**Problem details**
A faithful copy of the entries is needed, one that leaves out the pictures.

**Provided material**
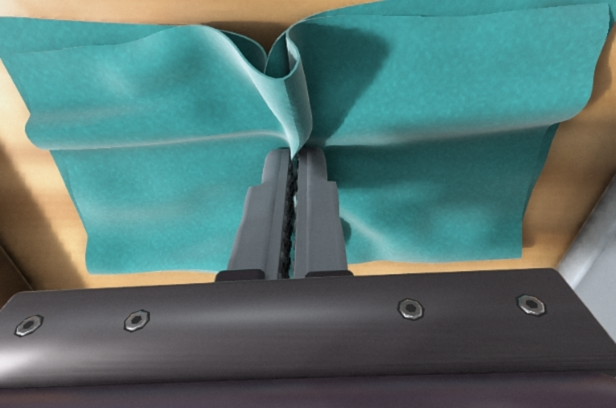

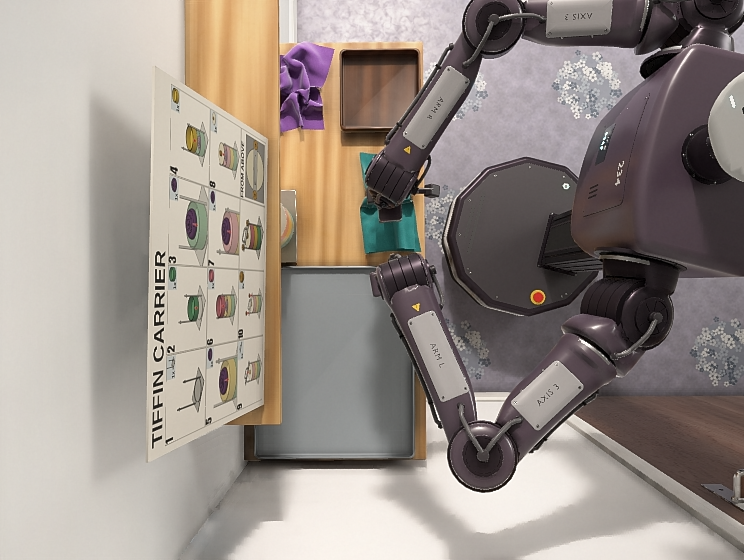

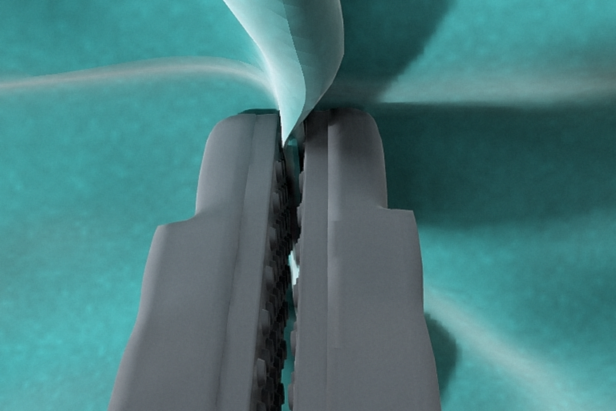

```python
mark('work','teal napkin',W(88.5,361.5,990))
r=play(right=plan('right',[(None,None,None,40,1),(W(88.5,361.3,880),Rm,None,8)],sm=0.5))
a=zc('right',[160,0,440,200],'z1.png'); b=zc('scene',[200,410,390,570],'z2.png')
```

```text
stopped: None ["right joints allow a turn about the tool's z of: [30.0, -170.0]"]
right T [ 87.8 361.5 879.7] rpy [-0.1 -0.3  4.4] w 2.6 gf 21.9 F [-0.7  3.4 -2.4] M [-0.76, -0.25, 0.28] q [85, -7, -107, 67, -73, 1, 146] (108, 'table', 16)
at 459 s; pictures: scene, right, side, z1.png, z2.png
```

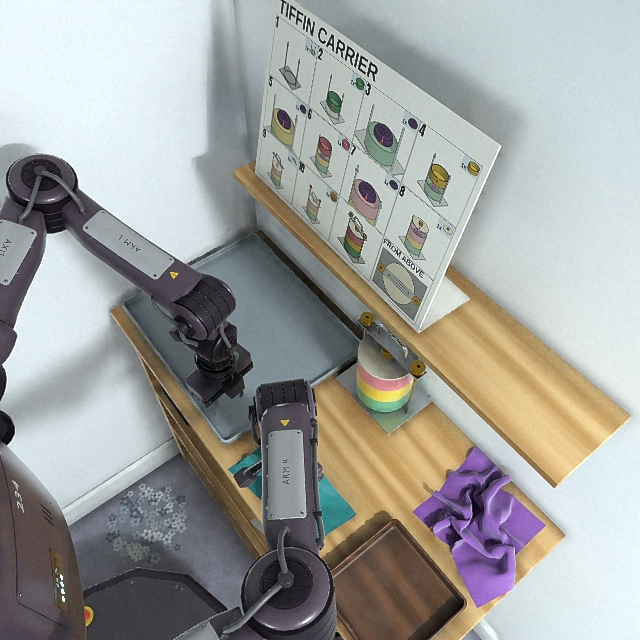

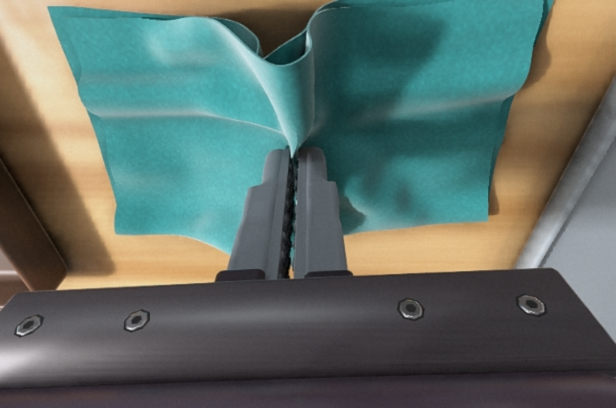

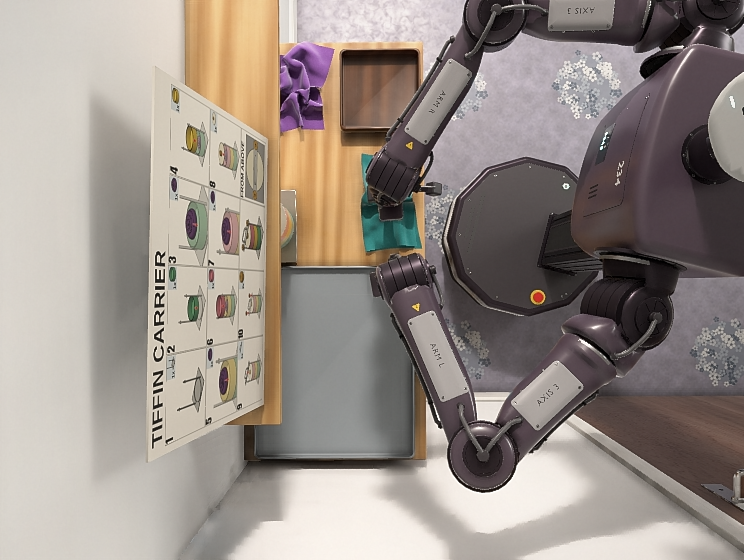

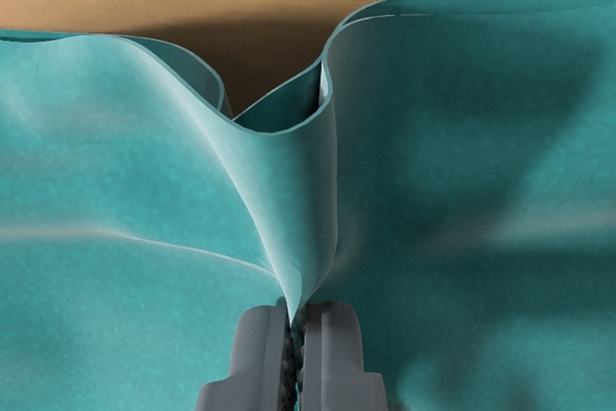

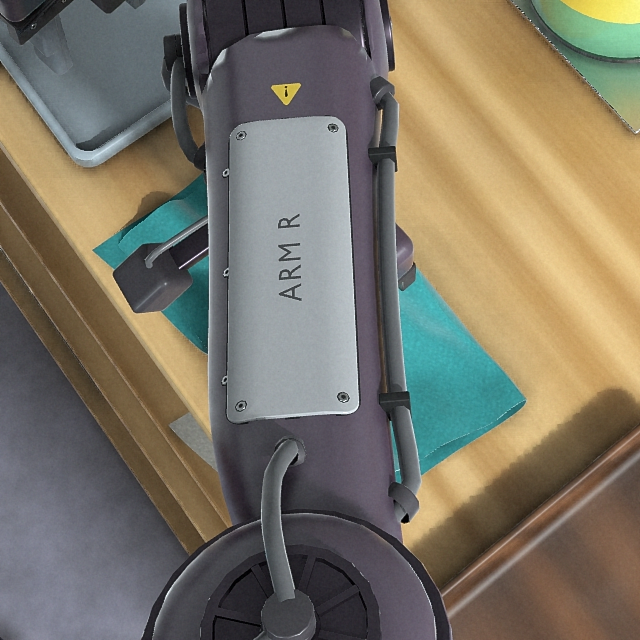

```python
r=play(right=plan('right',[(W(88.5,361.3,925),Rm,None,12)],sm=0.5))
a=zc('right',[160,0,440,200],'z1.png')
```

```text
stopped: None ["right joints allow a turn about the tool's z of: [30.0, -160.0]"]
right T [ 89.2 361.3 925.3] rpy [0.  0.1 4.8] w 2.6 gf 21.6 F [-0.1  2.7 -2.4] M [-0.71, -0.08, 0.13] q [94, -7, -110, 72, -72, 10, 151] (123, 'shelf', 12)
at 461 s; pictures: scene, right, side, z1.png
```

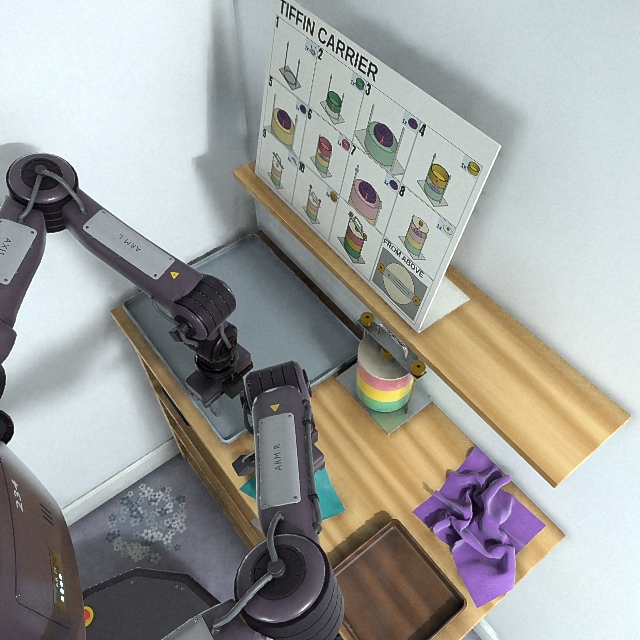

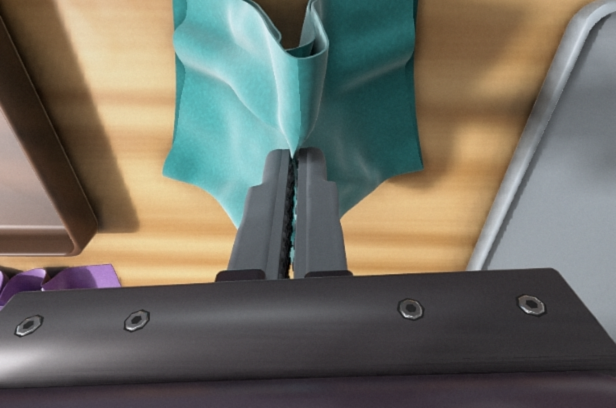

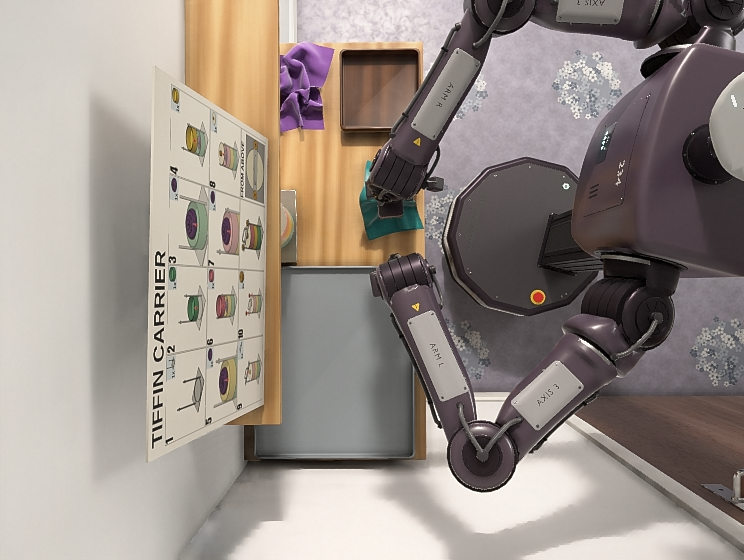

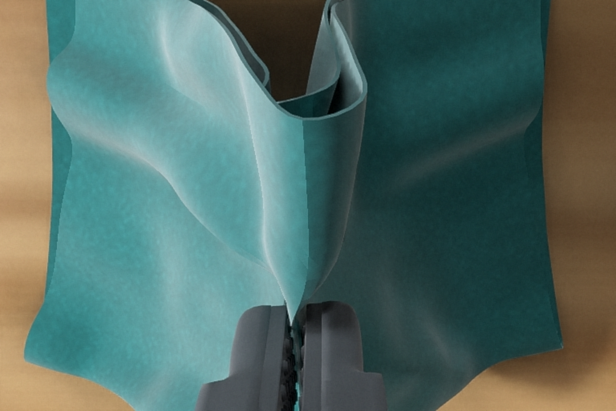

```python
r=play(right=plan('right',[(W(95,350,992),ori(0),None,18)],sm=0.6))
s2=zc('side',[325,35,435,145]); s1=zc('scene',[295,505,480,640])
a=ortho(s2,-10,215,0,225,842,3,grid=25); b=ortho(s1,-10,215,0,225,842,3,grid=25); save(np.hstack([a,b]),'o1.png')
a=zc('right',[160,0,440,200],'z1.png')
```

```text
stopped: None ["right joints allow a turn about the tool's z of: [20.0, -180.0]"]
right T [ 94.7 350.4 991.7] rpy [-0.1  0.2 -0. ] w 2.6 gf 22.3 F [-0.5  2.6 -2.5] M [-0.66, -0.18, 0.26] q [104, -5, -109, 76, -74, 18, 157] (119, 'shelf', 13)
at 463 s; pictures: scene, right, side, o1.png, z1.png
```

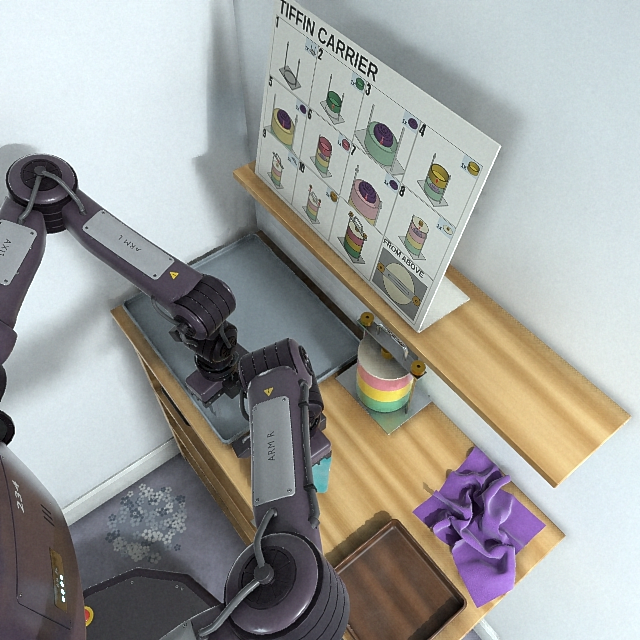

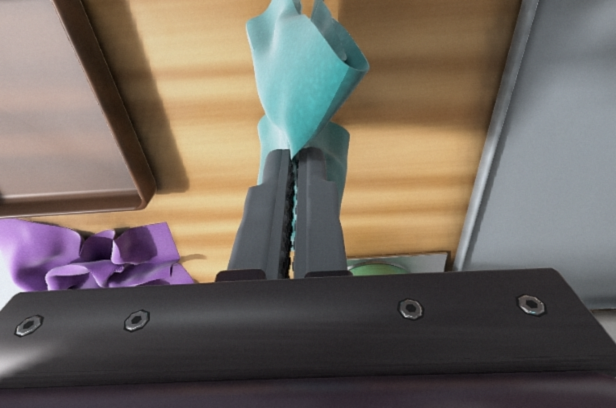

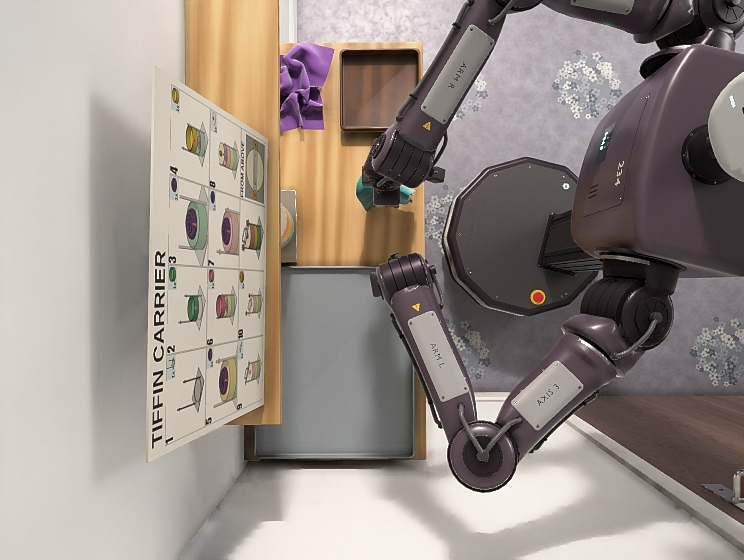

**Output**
```python
mark('work','teal napkin',W(88.5,361.5,990))
r=play(right=plan('right',[(None,None,None,40,1),(W(88.5,361.3,880),Rm,None,8)],sm=0.5))
a=zc('right',[160,0,440,200],'z1.png'); b=zc('scene',[200,410,390,570],'z2.png')
```

```text
stopped: None ["right joints allow a turn about the tool's z of: [30.0, -170.0]"]
right T [ 87.8 361.5 879.7] rpy [-0.1 -0.3  4.4] w 2.6 gf 21.9 F [-0.7  3.4 -2.4] M [-0.76, -0.25, 0.28] q [85, -7, -107, 67, -73, 1, 146] (108, 'table', 16)
at 459 s; pictures: scene, right, side, z1.png, z2.png
```






```python
r=play(right=plan('right',[(W(88.5,361.3,925),Rm,None,12)],sm=0.5))
a=zc('right',[160,0,440,200],'z1.png')
```

```text
stopped: None ["right joints allow a turn about the tool's z of: [30.0, -160.0]"]
right T [ 89.2 361.3 925.3] rpy [0.  0.1 4.8] w 2.6 gf 21.6 F [-0.1  2.7 -2.4] M [-0.71, -0.08, 0.13] q [94, -7, -110, 72, -72, 10, 151] (123, 'shelf', 12)
at 461 s; pictures: scene, right, side, z1.png
```





```python
r=play(right=plan('right',[(W(95,350,992),ori(0),None,18)],sm=0.6))
s2=zc('side',[325,35,435,145]); s1=zc('scene',[295,505,480,640])
a=ortho(s2,-10,215,0,225,842,3,grid=25); b=ortho(s1,-10,215,0,225,842,3,grid=25); save(np.hstack([a,b]),'o1.png')
a=zc('right',[160,0,440,200],'z1.png')
```

```text
stopped: None ["right joints allow a turn about the tool's z of: [20.0, -180.0]"]
right T [ 94.7 350.4 991.7] rpy [-0.1  0.2 -0. ] w 2.6 gf 22.3 F [-0.5  2.6 -2.5] M [-0.66, -0.18, 0.26] q [104, -5, -109, 76, -74, 18, 157] (119, 'shelf', 13)
at 463 s; pictures: scene, right, side, o1.png, z1.png
```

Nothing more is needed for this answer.